Arsenal 1 Monaco 3
One of the banners in the corner housing Monaco’s colour-coordinated fans thanked Arsene Wenger for turning the club into an “impassable rock”. Yet it would be far too kind on Arsenal to suggest they have just been taken apart by a really elite team. Monaco had scored only four times in the group stages and never won on their foreign excursions in the Champions League’s knockout rounds. This was about as obliging a draw as Arsenal could have hoped for and the fact they turned it into such a terrible night’s work must be deeply worrying for a club with their ambitions.
Olivier Giroud certainly chose a bad night to have one of his least distinguished matches in Arsenal’s colours. Monaco’s second goal, rifled in by Dimitar Berbatov, was a personal ordeal for Per Mertesacker and it would need a generous mind to clear David Ospina of any culpability for the first one. Yet this was a collective failure and it was remarkable to see a team at the highest level of competition being so susceptible to the counter-attack.
Alex Oxlade-Chamberlain’s curling shot just as the match ticked into stoppage time briefly threatened to alter the complexion before the second leg on March 17th. At this level, however, no side can play with this kind of scattered thinking and expect to get away with it. A couple of minutes later, the same player lost the ball in midfield and the substitute Yannick Ferreira-Carrasco hared away to complete the scoring.
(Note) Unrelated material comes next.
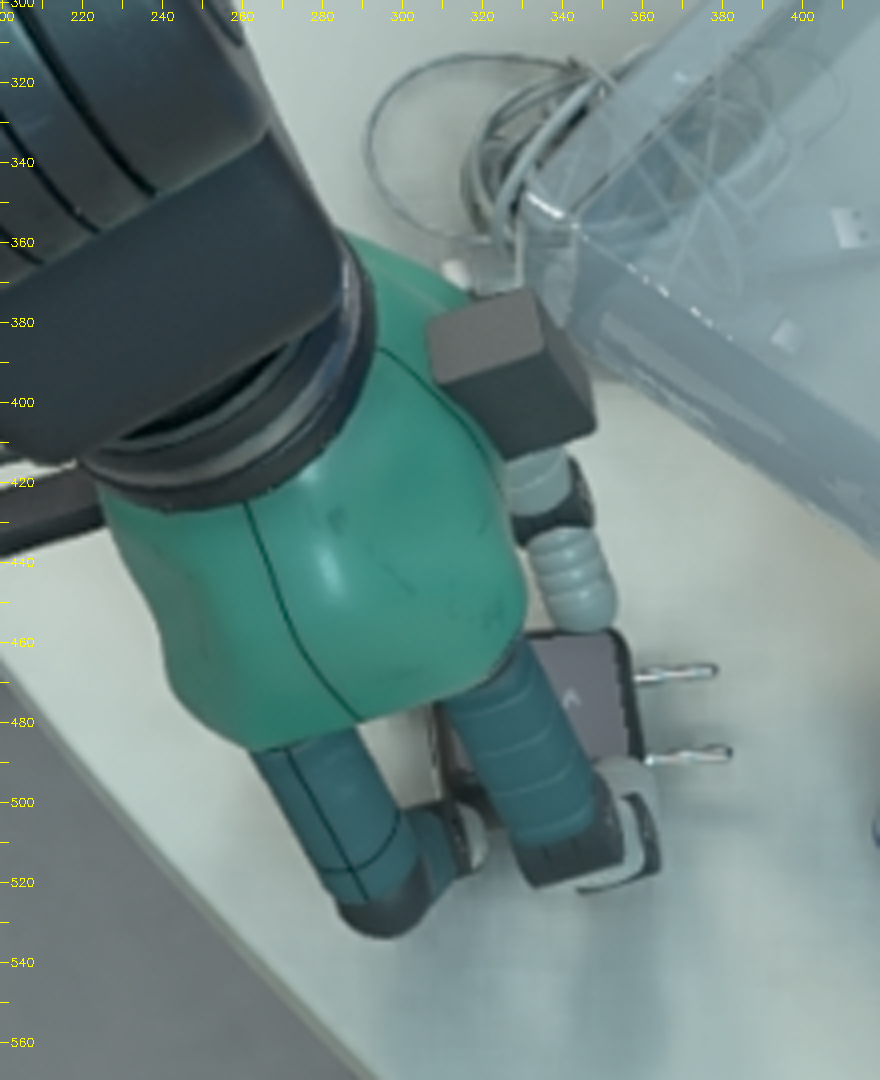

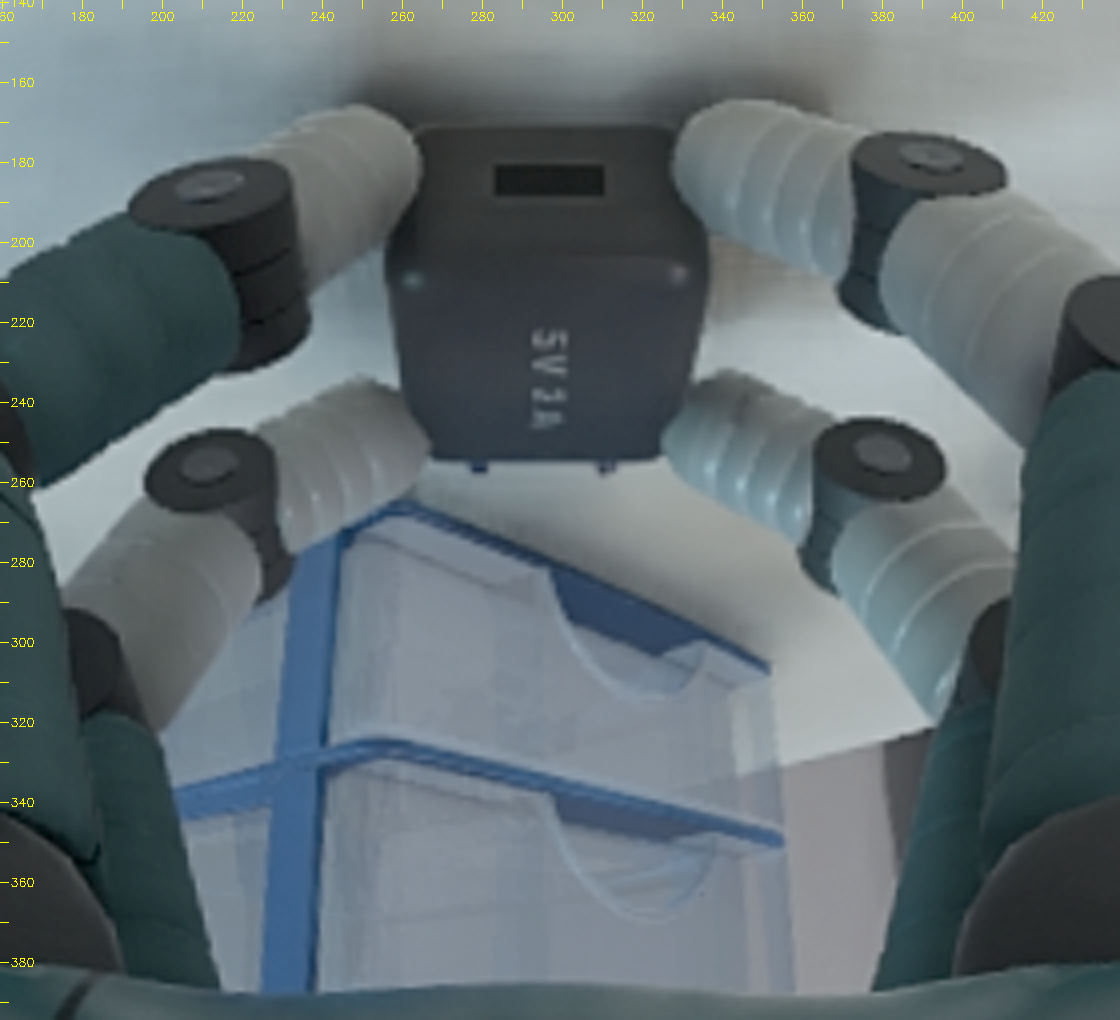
Arsenal had been painfully naive. It is far from the first time we have seen these shortcomings and from here it will need some kind of football miracle to make it into the quarter-finals.
Leonardo Jardim’s team had looked ripe to be beaten during the opening exchanges. The number-crunchers had worked out after the first eight minutes that the Monegasques had put together only eight passes whereas Arsenal set off as though affronted by the statistic they had gone out at this stage of the competition in each of the last four seasons.
The problem for Arsenal was how quickly they lost their early momentum. Monaco might be only fourth in Ligue 1, 11 points back in Lyon’s wing mirrors, but they do have the joint best defence in the division. Their tactics seemed to be based around taking the sting out of the occasion then trying to pick off Arsenal on the break, and by half-time they were probably entitled to think everything was going according to plan. Maybe it would have been a more straightforward night for Arsenal had the officials noticed what happened in the 11th minute when Wallace used his right hand to lever the ball away from Mesut Ozil in the penalty area.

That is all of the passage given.